As shown in FIGS. 4 and 6, the inner bracket 31 according to the present invention has a guide 33 fixed to the bottom and bolts 34 for mounting the tilting lever 14 on both sides thereof. Guide groove 32 is formed. Therefore, the upper column 30 pushed downward by the secondary impact is lowered along the guide groove 22 by the guide 21. At this time, the enlarged portion of the lower end of the guide 33 is constrained to the bottom surface of the outer bracket 21 so that the upper column 30 descends along the curve of the bottom surface of the outer bracket 21 and is simultaneously down in the direction perpendicular to the axis.

Welding nuts 26 and 27 are attached to both sides of the bolt 34 for attaching the tilting lever 14 to the inner bracket 31.

The operation of the steering shaft 5 equipped with the supporting bracket 20 according to the present invention will be described with reference to FIG. 7.

7 shows a deformation of the steering shaft 5 by the upper bracket 20 according to the invention. The dotted line shows the position of the steering shaft in the steady state and the solid line shows the state of the steering shaft in the event of a collision.

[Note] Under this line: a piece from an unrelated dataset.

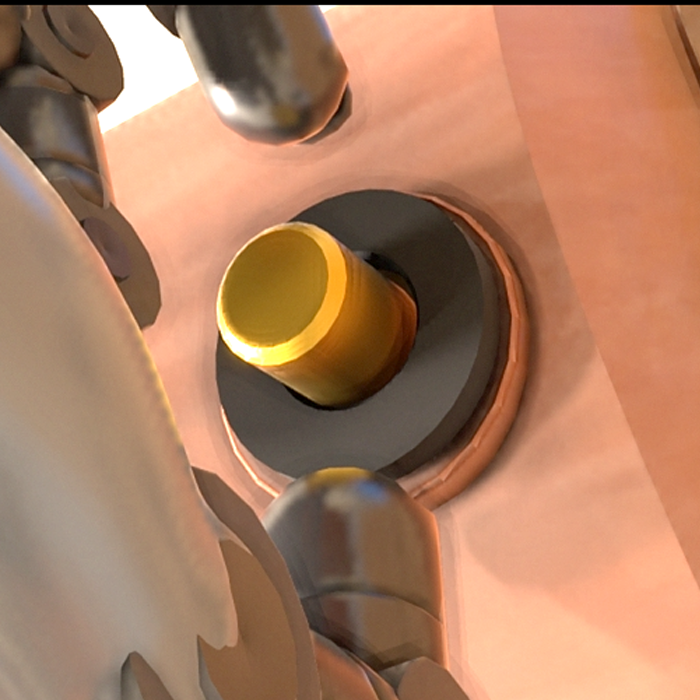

As shown in the drawing, the guide 33 positioned at the lower end of the upper bracket 20 in the normal state lowers the upper column 30 which descends when an impact is applied to the steering wheel 1 according to the collision of the vehicle. ) Is constrained along the curved guide groove 22 of the bottom surface. Accordingly, the steering shaft 5 is bent downward by the height difference of the guide groove 22 of the bottom surface of the bracket 20.

Therefore, the inclination and the shape of the bottom surface of the upper bracket 20 are formed such that the guide groove 22 coincides or is somewhat larger than the popup height of the steering shaft which differs from vehicle to vehicle.

As such, the upper bracket 20 according to the present invention acts to descend downward along the curved guide groove 22 of the bottom surface of the bracket 20 by the guide 33 when the upper column 30 descends. Compensation of the steering shaft due to pop-up of the steering shaft when the vehicle collides is compensated.

As a result, it is possible to prevent human injury caused by pop-up of the steering wheel when the airbag 15 is released.

Therefore, the present invention can be used in combination with an airbag to be useful for the protection of the driver.

Although one specific embodiment of the present invention has been described in detail above, the present invention is not limited thereto, and various changes and modifications may be made by those skilled in the art based on the technical idea of the present invention.

Claims (1)

An outer bracket having a guide groove opened downward and the bottom surface is bent so as to increase in diameter downward, is mounted to the guide groove of the outer bracket, the guide having an enlarged portion at the end, the other end of the guide is fixed and in the outer bracket An upper bracket of an airbag mounting steering shaft composed of an inner bracket fitted and slidably mounted in the outer bracket.